The pain in her voice!!! My son just turned 2 & I think something is up & this is why he’s been by my side since day of birth!! I’m going to make an apt asap with a professional to ask more about this topic!!!
Thank you for your testimony. Very needed! My abuser would take me, and other 9 and 10yo girls, to baseball games, on "special field trips" etc. I wish they had asked WHY my teacher, a 26yo man needed to befriend young girls!
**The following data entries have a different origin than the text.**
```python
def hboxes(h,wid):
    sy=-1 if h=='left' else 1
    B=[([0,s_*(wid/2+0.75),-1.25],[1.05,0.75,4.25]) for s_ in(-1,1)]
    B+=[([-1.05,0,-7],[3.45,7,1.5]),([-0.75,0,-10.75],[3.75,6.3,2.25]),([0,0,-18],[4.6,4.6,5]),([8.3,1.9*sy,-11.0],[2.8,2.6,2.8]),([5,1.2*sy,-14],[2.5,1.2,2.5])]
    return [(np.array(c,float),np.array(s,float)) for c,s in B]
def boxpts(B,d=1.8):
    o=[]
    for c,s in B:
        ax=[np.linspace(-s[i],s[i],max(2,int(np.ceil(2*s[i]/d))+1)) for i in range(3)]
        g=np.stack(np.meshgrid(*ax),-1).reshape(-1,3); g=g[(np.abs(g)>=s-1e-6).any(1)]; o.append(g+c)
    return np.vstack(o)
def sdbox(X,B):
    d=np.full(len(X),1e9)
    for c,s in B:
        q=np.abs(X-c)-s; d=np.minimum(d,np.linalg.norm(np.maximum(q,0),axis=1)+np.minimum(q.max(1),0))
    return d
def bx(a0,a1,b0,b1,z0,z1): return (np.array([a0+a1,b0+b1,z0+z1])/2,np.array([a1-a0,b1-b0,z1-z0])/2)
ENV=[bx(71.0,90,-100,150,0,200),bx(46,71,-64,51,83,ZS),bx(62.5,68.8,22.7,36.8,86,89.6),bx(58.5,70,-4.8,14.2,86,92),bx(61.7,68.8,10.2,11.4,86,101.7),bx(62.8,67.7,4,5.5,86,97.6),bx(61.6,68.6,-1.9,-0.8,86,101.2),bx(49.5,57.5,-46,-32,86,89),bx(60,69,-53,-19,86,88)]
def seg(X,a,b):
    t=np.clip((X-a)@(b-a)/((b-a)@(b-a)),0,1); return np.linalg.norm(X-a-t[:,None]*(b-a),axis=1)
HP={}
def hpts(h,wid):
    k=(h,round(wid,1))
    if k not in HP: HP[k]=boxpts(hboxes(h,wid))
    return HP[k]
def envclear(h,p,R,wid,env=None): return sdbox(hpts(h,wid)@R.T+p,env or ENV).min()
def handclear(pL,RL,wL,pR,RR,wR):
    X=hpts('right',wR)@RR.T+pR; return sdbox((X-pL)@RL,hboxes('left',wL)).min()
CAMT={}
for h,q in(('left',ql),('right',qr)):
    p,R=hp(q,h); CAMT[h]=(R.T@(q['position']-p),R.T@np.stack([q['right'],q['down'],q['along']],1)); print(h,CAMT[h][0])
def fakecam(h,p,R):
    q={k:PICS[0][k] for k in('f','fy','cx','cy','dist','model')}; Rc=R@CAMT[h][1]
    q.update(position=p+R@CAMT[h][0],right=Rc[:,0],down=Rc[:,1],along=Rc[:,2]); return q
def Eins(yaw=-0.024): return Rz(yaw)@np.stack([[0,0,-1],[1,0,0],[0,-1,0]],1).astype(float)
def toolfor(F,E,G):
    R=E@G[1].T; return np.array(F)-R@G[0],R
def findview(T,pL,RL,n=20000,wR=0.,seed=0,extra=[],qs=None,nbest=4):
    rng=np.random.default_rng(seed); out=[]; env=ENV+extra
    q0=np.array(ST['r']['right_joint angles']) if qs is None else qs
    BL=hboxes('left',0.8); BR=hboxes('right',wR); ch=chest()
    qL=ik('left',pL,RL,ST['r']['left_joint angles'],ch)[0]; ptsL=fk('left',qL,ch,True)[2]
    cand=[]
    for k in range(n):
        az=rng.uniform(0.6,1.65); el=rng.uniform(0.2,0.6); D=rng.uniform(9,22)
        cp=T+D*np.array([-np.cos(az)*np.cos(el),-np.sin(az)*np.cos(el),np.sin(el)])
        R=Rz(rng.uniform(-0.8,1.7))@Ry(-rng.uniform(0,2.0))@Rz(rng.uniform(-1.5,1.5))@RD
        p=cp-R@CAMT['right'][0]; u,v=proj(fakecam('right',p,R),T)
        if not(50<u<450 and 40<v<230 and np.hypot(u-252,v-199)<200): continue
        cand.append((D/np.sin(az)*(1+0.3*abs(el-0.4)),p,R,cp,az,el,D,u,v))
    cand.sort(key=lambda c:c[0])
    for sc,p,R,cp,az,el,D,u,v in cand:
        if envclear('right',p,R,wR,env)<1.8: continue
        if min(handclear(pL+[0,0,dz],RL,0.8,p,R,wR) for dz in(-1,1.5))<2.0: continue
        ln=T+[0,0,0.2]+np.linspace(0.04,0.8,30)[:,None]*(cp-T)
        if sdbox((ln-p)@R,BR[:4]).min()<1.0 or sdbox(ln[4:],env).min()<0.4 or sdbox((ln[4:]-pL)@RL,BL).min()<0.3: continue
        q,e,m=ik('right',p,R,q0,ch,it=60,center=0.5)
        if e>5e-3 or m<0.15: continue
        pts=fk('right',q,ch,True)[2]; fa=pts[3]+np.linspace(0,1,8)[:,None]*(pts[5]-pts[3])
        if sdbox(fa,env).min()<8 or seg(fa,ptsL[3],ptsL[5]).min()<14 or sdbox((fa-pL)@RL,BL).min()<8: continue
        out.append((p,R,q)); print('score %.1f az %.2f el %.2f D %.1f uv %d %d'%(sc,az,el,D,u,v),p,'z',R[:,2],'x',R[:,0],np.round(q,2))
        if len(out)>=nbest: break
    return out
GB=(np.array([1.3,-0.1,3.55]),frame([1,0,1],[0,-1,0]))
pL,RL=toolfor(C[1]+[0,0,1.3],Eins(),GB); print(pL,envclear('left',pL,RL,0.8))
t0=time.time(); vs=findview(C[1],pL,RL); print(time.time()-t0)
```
Sorry to hear what you went through or experienced as a child. The best method to healing, well into adulthood...is telling your story out Loud. Never ever think, it was your fault. The more you bring the truth to lite, the more you heal inside yourself...your (child like) will be able to move on, and you will become strong. I know, because I too went through it...and many others. You are not alone.
I feel so bad for this woman! And it has always been a fear of mine . my daughter and I have spoke about this OVEr and OVER. I pray this will never happen.
Omg 😭 I have two eaughters, and it is my worst nightmare! I mean, even if I had a boy, it would still be my only consern! All I want is to build a relationship with them so that they trust me and tell me everything!!
When I was abused when I was 8 I used to play out what happened with my barbie dolls. Once my little sister asked me why I was doing weird stuff with the dolls but I just didn't say anything and changed the game. To this day my parents don't know about my abuse. He was a family friend called Daniel and he would come have tea with my family. And I remember being so awkward when he came inside. I wish I had more strength to talk openly to my family but I'm still so ashamed of what happened and how I handled it. I know I was only 8 but it's completely broken how I have relationships with everyone. And how I judge myself. I also know my mum will never forgive herself for not noticing the signs and I don't want her to feel bad about it in such a deep never end way that I do. I'm now 29 years old.
I have said a prayer 🙏 😔 😌 🙌 for u to receive comfort, hope, strength, & peace beyond what is normal regarding this issue in life. I'm terribly sorry this has happened to u & U deserve to have a life that is liveable & enjoyed 😉 So please 🙏 take the process & speak aloud ⏲️ Ur story. U have helped someone today & u didn't even know it as u typed this comment out. 💛
Im a 11 year old girl. And my stepdad is sexually abusing me. But i don't wanna tell anybody, cause if i do. I think my littlebrother (made by my mom and step-dad) won't have a good life whitout his daddy... What should i do??? 😢😣 I don't wanna live like this!
PPAP Guy Please tell your mom what's going on. If she doesn't believe you, then you go to an adult, any adult and tell them. I understand if you're worried about your little brother not having his father but it is very wrong what he's doing to you. I'm sure your little brother wouldn't want you to keep getting molested once he's older and realized what's going on. You cannot keep this in. Please seek help. Tell several people until one of them helps you. I hope the best for you, I hope you can be free of this nightmare your going through. Be strong, don't be scared to tell. It's not your fault.
I was sexually abused from when I was 6 until I was 12. I told my mom last year, when I was 16, and I had a lot of the same fears as you. How was she going to feel about me? Would she believe me? Will this ruin my brothers' lives? I just wanted everyone to be happy, and I thought staying quiet would do that. Eventually I told her. I'm not going to say it's easy, it's the hardest thing you will ever do, but it will make you feel happy and you need that since you have been unhappy for so long. When you're ready, tell someone for your sake and I promise it will be okay.
I think it is complicated because when they are infants and babies they are in diapers and are being bathed by adults. It is difficult to teach them how to trust and who to trust. They cannot discern the complexity when they are tiny.
this is far too vague to be helpful. My girlfriend was sexually abused by her grandfather from ages 3 to 6. The memories were repressed until she was 15 and she had a nervous breakdown. She had to drop out of school for a year. She received therapy in France for 3 years and then her family moved to the US for a fresh start. She's now in her 30's and her grandfather is dead. She still suffers from contamination OCD and anxiety. When she was being abused she said she didn't want to visit her grandparents but her parents said that's not very nice and forced her to go. They didn't listen to her and ask why. She also had to sleep with the lights on because she was afraid to sleep at night. Her grandfather would molest her in the middle of the night.
Lets include the peer perpetrators that are connected to the pedophilia networks. This is something that seems hidden. A peer or classmate that know about these child exploiting network seek out kids that seem vulnerable and they lure them online to these predators that are waiting by to exploit these vulnerable innocent children. It is very sad all when they was trying to make buddies. This need to be seriously addressed.